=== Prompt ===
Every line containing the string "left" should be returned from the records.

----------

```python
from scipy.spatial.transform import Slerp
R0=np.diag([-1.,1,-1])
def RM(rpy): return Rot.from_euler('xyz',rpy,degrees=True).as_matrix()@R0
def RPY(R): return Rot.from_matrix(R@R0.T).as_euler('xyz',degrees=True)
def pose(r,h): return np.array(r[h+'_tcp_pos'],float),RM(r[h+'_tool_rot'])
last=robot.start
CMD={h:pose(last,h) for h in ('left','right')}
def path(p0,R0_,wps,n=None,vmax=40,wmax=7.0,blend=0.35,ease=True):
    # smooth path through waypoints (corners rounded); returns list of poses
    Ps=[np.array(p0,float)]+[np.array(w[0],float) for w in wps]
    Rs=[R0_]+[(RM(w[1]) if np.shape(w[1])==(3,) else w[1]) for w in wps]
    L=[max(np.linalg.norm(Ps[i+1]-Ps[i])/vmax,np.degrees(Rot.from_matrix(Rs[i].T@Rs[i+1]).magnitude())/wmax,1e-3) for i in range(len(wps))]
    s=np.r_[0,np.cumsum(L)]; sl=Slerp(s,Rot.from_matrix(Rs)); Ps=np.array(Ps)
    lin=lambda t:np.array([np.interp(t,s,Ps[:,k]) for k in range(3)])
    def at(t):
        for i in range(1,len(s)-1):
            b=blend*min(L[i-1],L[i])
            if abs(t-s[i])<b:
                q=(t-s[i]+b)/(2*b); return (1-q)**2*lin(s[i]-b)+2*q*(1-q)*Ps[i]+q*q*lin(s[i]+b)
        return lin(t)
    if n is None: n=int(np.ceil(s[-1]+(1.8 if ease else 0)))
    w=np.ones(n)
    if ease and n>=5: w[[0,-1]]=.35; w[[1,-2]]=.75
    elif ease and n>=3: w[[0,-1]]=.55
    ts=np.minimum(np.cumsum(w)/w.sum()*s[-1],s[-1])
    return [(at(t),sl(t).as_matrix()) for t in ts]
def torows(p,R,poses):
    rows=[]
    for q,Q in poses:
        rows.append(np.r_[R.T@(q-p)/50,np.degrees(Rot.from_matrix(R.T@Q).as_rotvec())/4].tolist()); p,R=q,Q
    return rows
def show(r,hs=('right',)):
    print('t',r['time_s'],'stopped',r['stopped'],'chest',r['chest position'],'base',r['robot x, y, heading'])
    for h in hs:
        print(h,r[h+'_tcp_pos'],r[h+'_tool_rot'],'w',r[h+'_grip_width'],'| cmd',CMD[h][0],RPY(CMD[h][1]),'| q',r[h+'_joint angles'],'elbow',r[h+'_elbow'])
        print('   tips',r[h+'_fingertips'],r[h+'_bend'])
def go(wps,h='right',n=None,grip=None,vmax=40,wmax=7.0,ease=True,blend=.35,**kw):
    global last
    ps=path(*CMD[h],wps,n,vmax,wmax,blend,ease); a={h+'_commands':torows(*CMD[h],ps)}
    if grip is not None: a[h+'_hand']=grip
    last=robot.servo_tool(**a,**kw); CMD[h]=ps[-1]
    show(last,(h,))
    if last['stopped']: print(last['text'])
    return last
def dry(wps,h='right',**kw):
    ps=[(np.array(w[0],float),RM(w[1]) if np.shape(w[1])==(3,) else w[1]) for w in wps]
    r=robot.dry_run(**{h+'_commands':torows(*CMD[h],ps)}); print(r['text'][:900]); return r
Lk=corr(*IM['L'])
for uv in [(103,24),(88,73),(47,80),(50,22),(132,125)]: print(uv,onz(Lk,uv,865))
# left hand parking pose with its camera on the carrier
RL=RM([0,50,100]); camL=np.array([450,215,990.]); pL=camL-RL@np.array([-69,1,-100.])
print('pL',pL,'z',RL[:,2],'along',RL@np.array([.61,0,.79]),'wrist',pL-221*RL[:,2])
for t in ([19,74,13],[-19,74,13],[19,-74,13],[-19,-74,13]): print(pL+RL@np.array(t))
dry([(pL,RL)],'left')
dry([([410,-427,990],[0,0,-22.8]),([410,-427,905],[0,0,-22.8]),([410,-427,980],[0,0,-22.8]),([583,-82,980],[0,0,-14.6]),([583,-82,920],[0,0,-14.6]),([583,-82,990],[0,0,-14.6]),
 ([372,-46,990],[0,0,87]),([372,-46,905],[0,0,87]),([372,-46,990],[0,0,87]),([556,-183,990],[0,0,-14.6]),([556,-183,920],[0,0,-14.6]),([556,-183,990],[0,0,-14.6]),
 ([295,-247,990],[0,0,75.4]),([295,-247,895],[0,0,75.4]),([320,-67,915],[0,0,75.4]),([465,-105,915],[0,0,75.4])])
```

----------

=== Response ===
CMD={h:pose(last,h) for h in ('left','right')}
# left hand parking pose with its camera on the carrier
dry([(pL,RL)],'left')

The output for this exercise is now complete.